Liquidity providers will lose about 16% of the trading fees due to the protocol fee switch, but will benefit from the optimization of the protocol fee discount auction (PFDA).Uniswap estimates that the new auction mechanism can enable LPs to earn an additional $0.06-0.26 per $10,000 in transaction volume.

Impact on token holders/token economics

100 million UNI (worth $663 million at current UNI prices) will be destroyed.The circulating supply of UNI will drop from 629 million to 529 million, and the token price will rise to $7.88 due to the reduction in circulation.

Going forward, approximately 16% of transaction fee revenue will be destroyed.This would be equivalent to the destruction of $136 million worth of UNI tokens so far this year (20.5 million UNI).Additionally, $3 million worth of Unichain orderer fees will be burned (452,000 UNI).

These changes will have a positive impact on UNI holders.

Impact on traders

There should be no material impact to traders, other than more efficient trade execution through the new PFDA auction mechanism.Transaction fees will remain unchanged.

Uniswap current valuation comparison

Summary of key points

The proposed changes aligned with UNI holders have had no impact on the relative valuation of Uniswap compared to Aerodrome (Base), Raydium (Solana) or Pump (Solana).

However, it now puts UNI holders on an equal playing field in terms of token economics and value accretion for token holders.As shown above, Raydium appears to be significantly undervalued relative to its peers.

future outlook

How will the winner of the DEX category be determined?

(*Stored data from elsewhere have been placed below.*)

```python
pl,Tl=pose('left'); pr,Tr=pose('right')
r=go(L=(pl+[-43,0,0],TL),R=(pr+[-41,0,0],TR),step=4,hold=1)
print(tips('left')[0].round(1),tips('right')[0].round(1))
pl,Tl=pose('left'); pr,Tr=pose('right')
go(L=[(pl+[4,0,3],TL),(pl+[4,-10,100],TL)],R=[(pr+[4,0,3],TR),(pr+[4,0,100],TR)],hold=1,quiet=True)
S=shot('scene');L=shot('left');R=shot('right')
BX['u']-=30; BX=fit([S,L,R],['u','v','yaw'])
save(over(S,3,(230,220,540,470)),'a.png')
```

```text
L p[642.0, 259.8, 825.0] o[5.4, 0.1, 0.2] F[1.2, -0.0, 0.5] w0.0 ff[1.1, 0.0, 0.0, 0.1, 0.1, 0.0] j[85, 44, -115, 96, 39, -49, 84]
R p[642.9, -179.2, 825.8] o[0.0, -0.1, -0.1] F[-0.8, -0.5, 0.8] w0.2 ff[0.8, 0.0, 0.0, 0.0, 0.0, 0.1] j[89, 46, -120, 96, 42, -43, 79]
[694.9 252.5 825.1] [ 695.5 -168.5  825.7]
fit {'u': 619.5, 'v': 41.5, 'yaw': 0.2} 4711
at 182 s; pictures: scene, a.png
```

Ultimately, we think it’s up to Wall Street to decide where to build.We should start getting some answers in the next year or two.

Ultimately, we think it’s up to Wall Street to decide where to “build.”Within the next year or two, we should have some answers.

One thing we’re paying close attention to is Uniswap’s “hooks,” which were launched in v4 earlier this year.”Hooks” can achieve the following functions:

Dynamic fees (fees that automatically adjust based on volatility);

On-chain KYC/permission pool (required for institutional users);

Time-weighted average market maker execution (allowing slow execution of large orders);

Oracle enhanced pool (transaction pricing can refer to external oracles);

Custom fee flow (automatically destroy tokens or distribute them to stakers);

Circuit breakers/risk rules (suspension of trading in times of extreme volatility);

Centralized liquidity automation (automatic rebalancing of liquidity provider positions).

We believe this (already built) infrastructure is what agencies will consider when deciding where to locate.Uniswap was once “forgotten” in this trading cycle, but now that the foundation has been laid, it may reverse its decline in the next trading cycle.